Almost Half of Commercial Properties Are Underinsured
30th October 2024
Insurance broker and risk management company Gallagher estimates that almost half (46%) of commercial properties in the UK are underinsured, leaving countless businesses at risk of out-of-pocket costs. The average insurance shortfall is approximately 40%. Such a deficit could leave businesses having to cover a significant portion of the costs to repair or rebuild their commercial properties in the event of a loss. Underinsurance increases financial risk and could lead to lengthier business interruptions.
Factors Impacting Underinsurance
Gallagher’s research, which surveyed claims managers, found that several factors influence the current underinsurance prevalence. Half (50%) of claims managers blame increased labour costs, and 6 in 10 (63%) blame the rising cost of materials. In fact, the cost of building materials has increased by 38% since 2020, according to data from the government’s Department for Business and Trade. Supply chain disruptions and worker shortages have compounded these two issues. Additionally, more than a third (37%) of claims managers reported that property owners don’t conduct regular property valuations, exacerbating the problem.
According to Gallagher’s claims director, Phil Daly, “[The] data shows how important it is for property owners to work with a risk management specialist when insuring their property, as those who don’t are leaving themselves at significant financial risk. Clearly, our research shows that the issue of underinsurance is not going away and has actually increased over the last five years.”
Strategies to Avoid Underinsurance
In light of Gallagher’s research, businesses should review their insurance policies to ensure they have sufficient cover to defend against disaster and consider the following tips:
· Conduct regular, accurate valuations of your business, property and contents. Consider having a professional assist you in the valuation process.

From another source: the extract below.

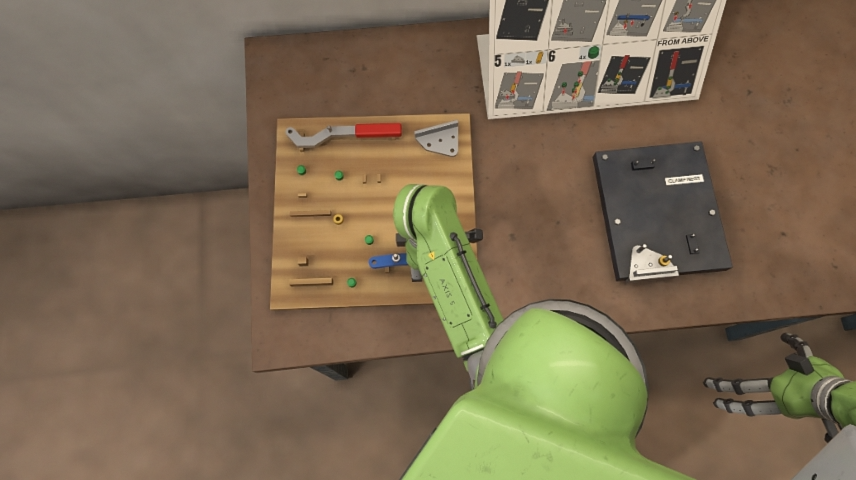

· Provide the cost of rebuilding your business property to your insurer rather than the market value or the amount you purchased it for.
· Determine an appropriate indemnity period that allows your business sufficient time to recover after a loss event.
· Increase your sum insured to reflect inflation.
· Review your policy wording to ensure you have the broadest cover possible. Update your policy whenever you make business changes.